Asked on Jul 30, 2021

How can I make a legal contract signature with no experience?

I'm currently making a new crypto coin with my friend. I want to make an official personal contract signature so that my friend doesn't resign or remove me from his team even though I am the founder. So, the point is that if my friend wanted to do the same, he couldn't because he already had a contract signed.

Jane C.

Answered Oct 8, 2021

There are clauses that you can put in contracts to incentivize key people to stay in the company.

Asked on Oct 6, 2022

What is a limited partnership agreement?

Being asked to sign one and not sure what it is. I'm trying to create a partnership with a few of my colleagues and I'm concerned about the word 'limited'.

Michael S.

Answered Oct 25, 2022

We really need to know more about the business and how everyone envisions ownership in order to answer the question. In general (and this is very general - I am a PA lawyer, not Tennessee), a limited partnership is an entity through which a business or property is owned. In a limited partnership, you need to have a general partner (either one more individuals or entities) who essentially manage the entity, and also have liability for all liabilities of the general partnership. The limited partners invest in the entity, but have no liability for the entity's obligations.

Asked on Jun 6, 2024

What are the key elements that should be included in a partnership agreement?

I am currently in the process of starting a business with a close friend, and we have decided to form a partnership.

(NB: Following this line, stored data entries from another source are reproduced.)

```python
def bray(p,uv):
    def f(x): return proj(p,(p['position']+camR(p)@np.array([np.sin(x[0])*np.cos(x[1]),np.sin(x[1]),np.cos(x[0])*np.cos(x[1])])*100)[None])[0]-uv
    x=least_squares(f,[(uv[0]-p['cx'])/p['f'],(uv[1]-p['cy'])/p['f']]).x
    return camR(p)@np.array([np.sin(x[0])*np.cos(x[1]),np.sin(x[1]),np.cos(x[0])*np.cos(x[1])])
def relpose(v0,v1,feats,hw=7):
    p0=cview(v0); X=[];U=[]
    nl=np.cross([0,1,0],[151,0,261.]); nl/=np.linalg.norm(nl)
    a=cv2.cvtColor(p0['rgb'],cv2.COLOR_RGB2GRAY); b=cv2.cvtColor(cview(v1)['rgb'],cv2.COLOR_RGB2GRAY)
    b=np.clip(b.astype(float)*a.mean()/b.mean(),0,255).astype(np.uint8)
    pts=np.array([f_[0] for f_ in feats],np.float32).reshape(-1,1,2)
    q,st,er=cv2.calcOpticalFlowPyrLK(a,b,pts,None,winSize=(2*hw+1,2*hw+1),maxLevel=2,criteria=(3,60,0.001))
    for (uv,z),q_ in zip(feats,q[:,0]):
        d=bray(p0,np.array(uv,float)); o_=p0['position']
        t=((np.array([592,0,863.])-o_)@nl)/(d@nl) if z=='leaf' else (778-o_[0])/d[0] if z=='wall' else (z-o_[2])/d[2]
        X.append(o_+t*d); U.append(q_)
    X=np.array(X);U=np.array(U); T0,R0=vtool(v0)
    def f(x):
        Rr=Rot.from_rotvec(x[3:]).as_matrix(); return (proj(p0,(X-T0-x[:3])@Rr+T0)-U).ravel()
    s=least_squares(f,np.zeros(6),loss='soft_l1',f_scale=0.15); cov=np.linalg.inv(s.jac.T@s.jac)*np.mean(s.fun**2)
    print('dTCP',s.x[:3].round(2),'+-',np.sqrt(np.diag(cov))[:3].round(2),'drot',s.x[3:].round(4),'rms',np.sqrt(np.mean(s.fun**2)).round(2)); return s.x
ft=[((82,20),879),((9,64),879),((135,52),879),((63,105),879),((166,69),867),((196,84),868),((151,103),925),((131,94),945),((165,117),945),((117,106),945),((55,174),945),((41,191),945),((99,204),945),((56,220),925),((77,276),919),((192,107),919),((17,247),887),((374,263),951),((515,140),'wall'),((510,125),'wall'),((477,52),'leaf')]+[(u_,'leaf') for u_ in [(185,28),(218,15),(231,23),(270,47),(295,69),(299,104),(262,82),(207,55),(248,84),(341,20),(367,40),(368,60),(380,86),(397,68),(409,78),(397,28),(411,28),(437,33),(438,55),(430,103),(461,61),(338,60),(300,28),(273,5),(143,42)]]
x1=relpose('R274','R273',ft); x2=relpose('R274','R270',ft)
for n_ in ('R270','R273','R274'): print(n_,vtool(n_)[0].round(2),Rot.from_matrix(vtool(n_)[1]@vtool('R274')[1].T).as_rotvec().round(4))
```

We have already discussed our roles and responsibilities, as well as the financial contributions and distributions. However, we are unsure about what other important aspects should be covered in our partnership agreement. We want to ensure that all our rights and obligations are clearly defined, and that we have a solid legal foundation for our business relationship. Therefore, we would like to consult with a lawyer to understand the key elements that should be included in our partnership agreement.

Merry A.

Answered Jun 15, 2024

The following is provided as educational information, not legal advice. Before finalizing a partnership agreement, each party should be represented and guided by their own attorney. Also, agreements will differ depending on the type of activities/business plan/business, as roles and responsibilities, and dispute resolution, may depend on numerous factors. I consulted Chat GPT to generate a basic list for you, and it's pretty good: Creating a comprehensive partnership agreement is essential to ensure clarity and prevent future disputes. Here are key elements that should be included: Partnership Name: The official name under which the partnership will operate. Business Purpose: A clear description of the business activities the partnership will engage in. Partners' Contributions: Initial capital contributions of each partner (cash, property, services). Future contributions and obligations. Ownership Interests: The percentage of ownership each partner holds. Profit and Loss Distribution: How profits and losses will be allocated among partners. Decision Making: Voting rights of each partner. Procedures for making major decisions (e.g., unanimous consent, majority vote). Management and Duties: Roles and responsibilities of each partner. Day-to-day management responsibilities. Withdrawal or Death of a Partner: Procedures for a partner wishing to leave the partnership. Buyout terms and conditions. Handling the death or incapacity of a partner. Dispute Resolution: Methods for resolving disputes (e.g., mediation, arbitration). Duration of Partnership: The term of the partnership (fixed-term or at-will). Dissolution: Events that trigger dissolution. Procedures for winding up the business. Non-Compete Clause: Restrictions on partners engaging in similar businesses during and after the partnership. Confidentiality Clause: Obligation to keep partnership information confidential. Amendments: Procedures for amending the partnership agreement. Governing Law: The jurisdiction whose laws will govern the agreement. Indemnification: Protection of partners from liability for actions taken on behalf of the partnership. Including these elements in your partnership agreement will help ensure a clear understanding among partners and provide a framework for handling various situations that may arise.